In turn, that could help Georgia draw $1 billion in matching federal money, he added.
According to the latest estimates, the state is facing an approximate $1.5 billion budget shortfall in the coming fiscal year, Stephens said. Medicaid almost always has a deficit, he added.
Stephens explained that smokers on Medicaid don’t pay higher premiums for insurance. But smokers insured by private companies have to pay more because tobacco causes diseases and millions in health care costs.   
“It’s a given,” he said. “You are going to get sick if you do it long enough.”
Those on Medicaid should not be piggybacking the cost of their smoking-related illnesses on to taxpayers, Stephens said.  
“The truth is, we should not be subsidizing Medicaid health care cost on the backs of the taxpayer after (supplying) cheap tobacco to that group,” he said.

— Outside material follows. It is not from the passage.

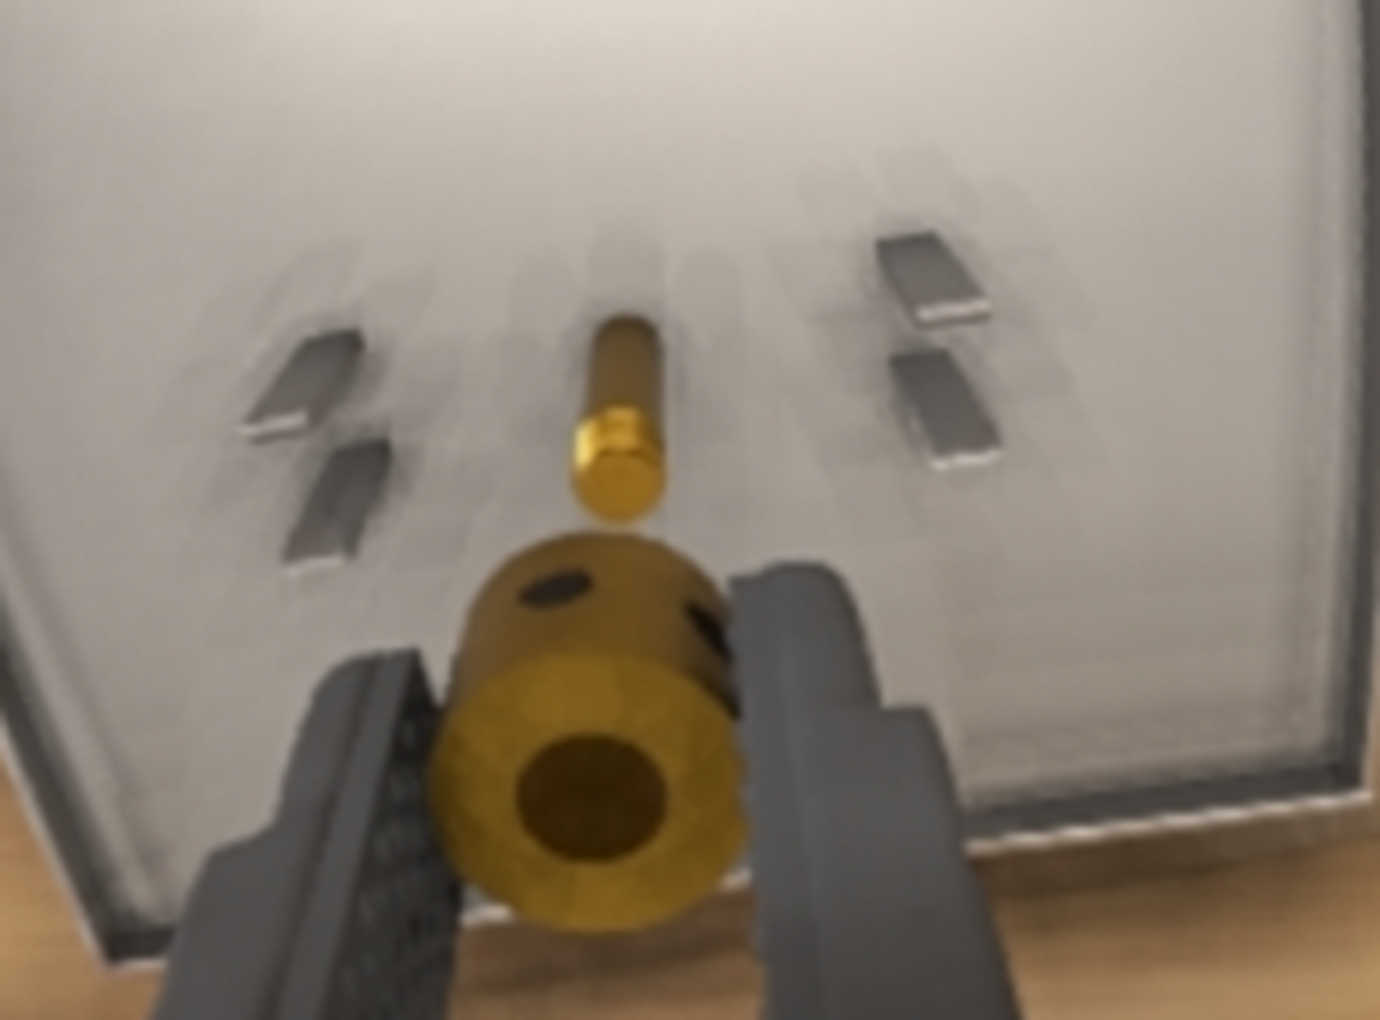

Earlier this month, voters rejected a $10 car tag fee that would have helped raise $80 million a year needed to increase the number of Level 1 trauma centers in Georgia. A chunk of the money levied from the $1 cigarette tax increase could also be diverted to fix the state’s trauma care system, Stephens said.
“That could be a use of some of that money,” he said.
Stephens said he is not a smoker. But his father-in-law, James Anderson, was. He died in 1989 from a smoking related illness, leaving Stephens with a vested interest in this cause.
“It puts a lump in my throat every time I talk about it. That product killed her dad,” he said, referring to his wife, Janice.